We present a novel framework named PlaneMVS for 3D plane reconstruction from multiple input views with known camera poses. Most previous learning-based plane reconstruction methods reconstruct 3D planes from single images, which highly rely on single-view regression and suffer from depth scale ambiguity. In contrast, we reconstruct 3D planes with a multi-view-stereo (MVS) pipeline that takes advantage of multi-view geometry. We decouple plane reconstruction into a semantic plane detection branch and a plane MVS branch. The semantic plane detection branch is based on a single-view plane detection framework but with differences. The plane MVS branch adopts a set of slanted plane hypotheses to replace conventional depth hypotheses to perform plane sweeping strategy and finally learns pixel-level plane parameters and its planar depth map. We present how the two branches are learned in a balanced way, and propose a soft-pooling loss to associate the outputs of the two branches and make them benefit from each other. Extensive experiments on various indoor datasets show that PlaneMVS significantly outperforms state-of-the-art (SOTA) single-view plane reconstruction methods on both plane detection and 3D geometry metrics. Our method even outperforms a set of SOTA learning-based MVS methods thanks to the learned plane priors. To the best of our knowledge, this is the first work on 3D plane reconstruction within an end-to-end MVS framework. Source code: https://github.com/oppo-us-research/PlaneMVS.
Paper Structure (30 sections, 6 equations, 13 figures, 10 tables)

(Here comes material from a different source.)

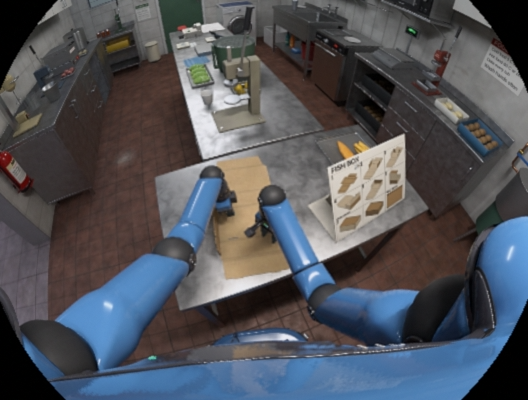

This paper contains 30 sections, 6 equations, 13 figures, 10 tables.

Figures (13)

  • Figure 1: Comparison among: (a) single-view plane reconstruction framework, (b) conventional depth-based MVS framework, (c) the proposed multi-view plane reconstruction framework. Our system employs slanted plane hypotheses for plane-sweeping to build the plane MVS branch, which interacts with the plane detection branch. The two branches can benefit from each other.
  • Figure 2: The architecture of our proposed plane MVS head. It consists of a plane regression module to regress initial pixel-level plane parameters and a plane refinement module to refine the initial prediction. The key difference of our work from conventional MVS methods is that we apply slanted plane hypotheses for homography warping. The loss objectives during training are omitted for simplicity.
  • Figure 3: Qualitative results of reconstructed depth maps on ScanNet dai2017scannet. "PlaneMVS-pixel" denotes the depth reconstructed from pixel-level plane parameters. "PlaneMVS-final" denotes the final depth from the instance plane parameters after plane soft-pooling. Regions with salient differences between our results and others are highlighted with blue and red boxes. Best viewed on screen with zoom-in.
  • Figure 4: Qualitative results of plane detection on ScanNet dai2017scannet. The regions with salient differences between our method and PlaneRCNN are highlighted with red boxes.
  • Figure 5: Plane hypothesis distribution of the three axes.